According to the Russian state statistical agency Rosstat, 25,000 children were born to underage mothers in 2021. How many of those mothers lived in an orphanage is unknown, since the state doesn’t collect such data, but Svetlana Stroganova, the program director at Our Children, believes that teen pregnancies are more common in orphanages than in families.
The problem is partly about the orphans’ lack of information on safe sex and contraception. Because they don’t have any money of their own when growing up in an institution, they cannot buy contraceptives either. Nor do they have access to emergency contraception, even in cases of sexual coercion (which they often keep to themselves). And there’s finally the sad factor of treating their sexuality just as carelessly as orphans treat themselves: abandoned children often “see their own life as a non-value,” the expert observes.
Maria Fedorova agrees that girls living in orphanages are at a higher risk of unplanned pregnancy. “The thought that you don’t have a family yourself but you can just create one and give your baby everything you yourself didn’t have sometimes makes pregnancy a welcome piece of news.”
According to Svetlana Stroganova, this expectation is often deceptive, since teens living in orphanages don’t have any role models who could show them what normal family life looks like. “They give birth to a baby and don’t know what to do with it,” she says, “and this is why we have whole dynasties of orphans, with the grandma, the mom, and the child all growing up in orphanages.”
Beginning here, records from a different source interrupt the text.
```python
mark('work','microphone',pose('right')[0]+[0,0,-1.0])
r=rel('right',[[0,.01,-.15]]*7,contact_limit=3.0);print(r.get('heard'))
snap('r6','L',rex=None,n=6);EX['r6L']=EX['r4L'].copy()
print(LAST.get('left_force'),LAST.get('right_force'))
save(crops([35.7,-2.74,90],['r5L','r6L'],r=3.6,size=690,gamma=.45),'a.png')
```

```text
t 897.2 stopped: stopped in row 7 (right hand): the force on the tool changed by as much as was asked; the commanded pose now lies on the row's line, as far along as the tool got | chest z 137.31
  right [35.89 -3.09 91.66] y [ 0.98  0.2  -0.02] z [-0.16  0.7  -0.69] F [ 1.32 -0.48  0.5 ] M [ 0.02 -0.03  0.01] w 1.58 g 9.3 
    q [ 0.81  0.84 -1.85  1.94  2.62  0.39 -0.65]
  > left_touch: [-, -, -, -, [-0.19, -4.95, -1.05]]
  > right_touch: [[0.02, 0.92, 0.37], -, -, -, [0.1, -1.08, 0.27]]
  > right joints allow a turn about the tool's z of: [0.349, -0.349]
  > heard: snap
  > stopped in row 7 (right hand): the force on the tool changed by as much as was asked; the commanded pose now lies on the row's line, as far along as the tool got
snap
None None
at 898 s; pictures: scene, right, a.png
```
‘Family placement is the best solution’
The problem of teen pregnancy in orphanages is an ethically fraught matter, says Yelena Tseplik, executive director of the Find a Family foundation. The question doesn’t boil down to sex education either, she says, since even the most forward-looking and caring institutions face the same problem.
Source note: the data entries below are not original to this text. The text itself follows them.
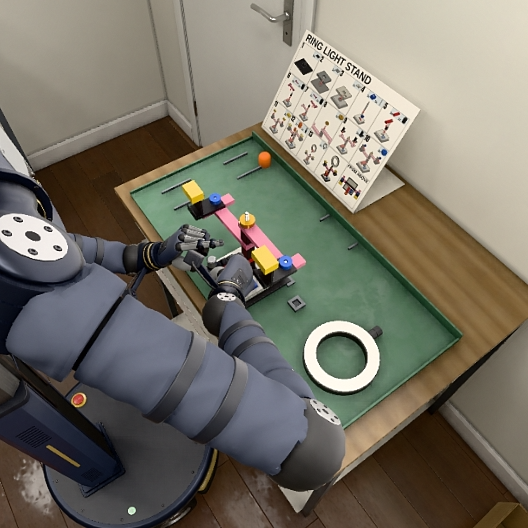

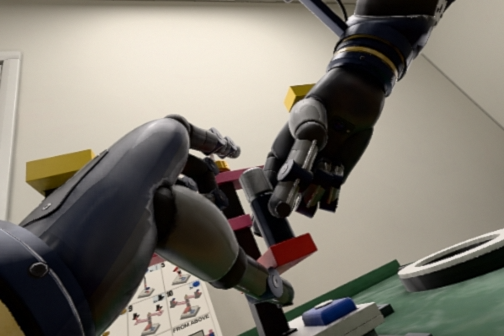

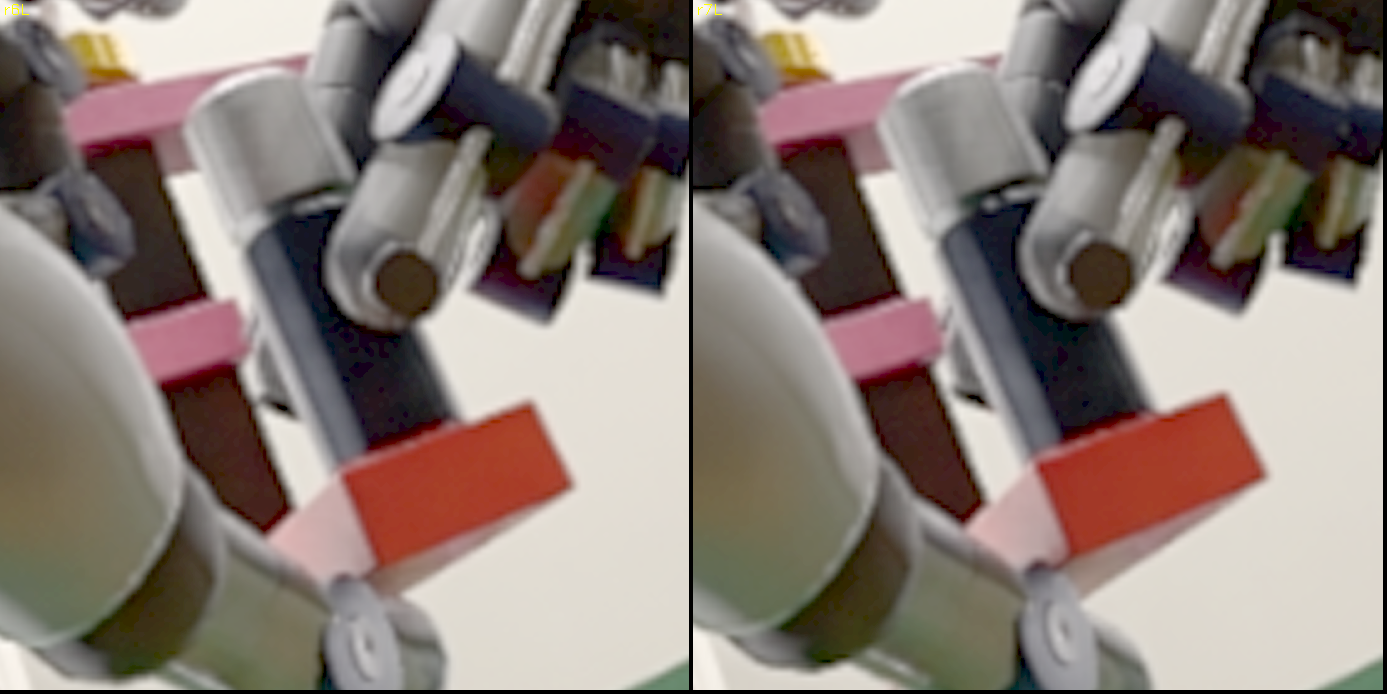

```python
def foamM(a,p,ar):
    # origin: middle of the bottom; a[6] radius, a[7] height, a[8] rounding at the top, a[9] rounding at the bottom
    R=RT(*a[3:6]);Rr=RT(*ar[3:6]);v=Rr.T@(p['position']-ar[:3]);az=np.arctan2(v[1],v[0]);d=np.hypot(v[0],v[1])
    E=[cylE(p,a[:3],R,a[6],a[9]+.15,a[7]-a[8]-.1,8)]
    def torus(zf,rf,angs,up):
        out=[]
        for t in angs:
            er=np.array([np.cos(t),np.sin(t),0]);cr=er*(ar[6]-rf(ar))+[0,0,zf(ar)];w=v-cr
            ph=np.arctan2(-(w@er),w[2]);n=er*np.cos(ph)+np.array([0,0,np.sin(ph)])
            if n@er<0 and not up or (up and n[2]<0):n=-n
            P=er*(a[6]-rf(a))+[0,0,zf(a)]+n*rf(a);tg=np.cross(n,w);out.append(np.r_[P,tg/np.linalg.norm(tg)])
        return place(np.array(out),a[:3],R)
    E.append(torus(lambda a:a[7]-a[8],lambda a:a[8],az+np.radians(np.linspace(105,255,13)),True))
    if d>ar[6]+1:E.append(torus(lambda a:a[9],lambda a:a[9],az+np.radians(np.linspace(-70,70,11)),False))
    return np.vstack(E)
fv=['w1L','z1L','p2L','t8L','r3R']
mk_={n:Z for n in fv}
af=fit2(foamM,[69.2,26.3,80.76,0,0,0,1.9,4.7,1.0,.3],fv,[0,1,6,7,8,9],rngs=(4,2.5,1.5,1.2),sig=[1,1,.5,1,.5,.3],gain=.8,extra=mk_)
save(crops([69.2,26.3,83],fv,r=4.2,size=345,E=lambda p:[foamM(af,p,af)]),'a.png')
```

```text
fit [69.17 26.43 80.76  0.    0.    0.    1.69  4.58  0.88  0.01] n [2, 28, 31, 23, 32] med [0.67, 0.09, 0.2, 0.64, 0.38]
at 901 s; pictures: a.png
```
As an example, Tseplik describes a regional orphanage she visited eight years ago. At the head of it was a very passionate principal “who was constantly learning herself and organizing training for her colleagues, bringing experts from Moscow.” Children in that orphanage lived in spaces that looked like real apartments, in mixed groups of different ages, each group attached to an unchanging caregiver.
“During the meeting, we learned that there was a baptismal room for newborns,” Tseplik says. “The director told us, ‘please understand, we have babies born all the time, so I thought we should have this room,” she remembers. The director also didn’t feel that it would be right to increase supervision of the teens: “This is an orphanage, not a prison,” Tseplik recalls the director saying, adding that the children would leave the grounds for extracurricular activities: “They had various contacts with the outside world, and this is normal.”
Tseplik herself cannot say what’s better, to let a teenage girl get pregnant or to put her under lock-and-key. It all depends on the situation, she says, but the best solution is to place as many children as possible with families, where they can adapt to living as a family:
You can kill yourself trying to make an orphanage a good and happy place. But an orphanage is, among other things, a story about the orphans’ sexual lives. When a child is with a family, the mom and dad can keep on eye on them. I won’t pretend that teenage girls don’t ever get pregnant in families, but it doesn’t happen nearly as often. And if an adopted girl gets pregnant, the adoptive mom becomes the legal guardian of the baby, who then grows up in the family. And that’s a completely different story.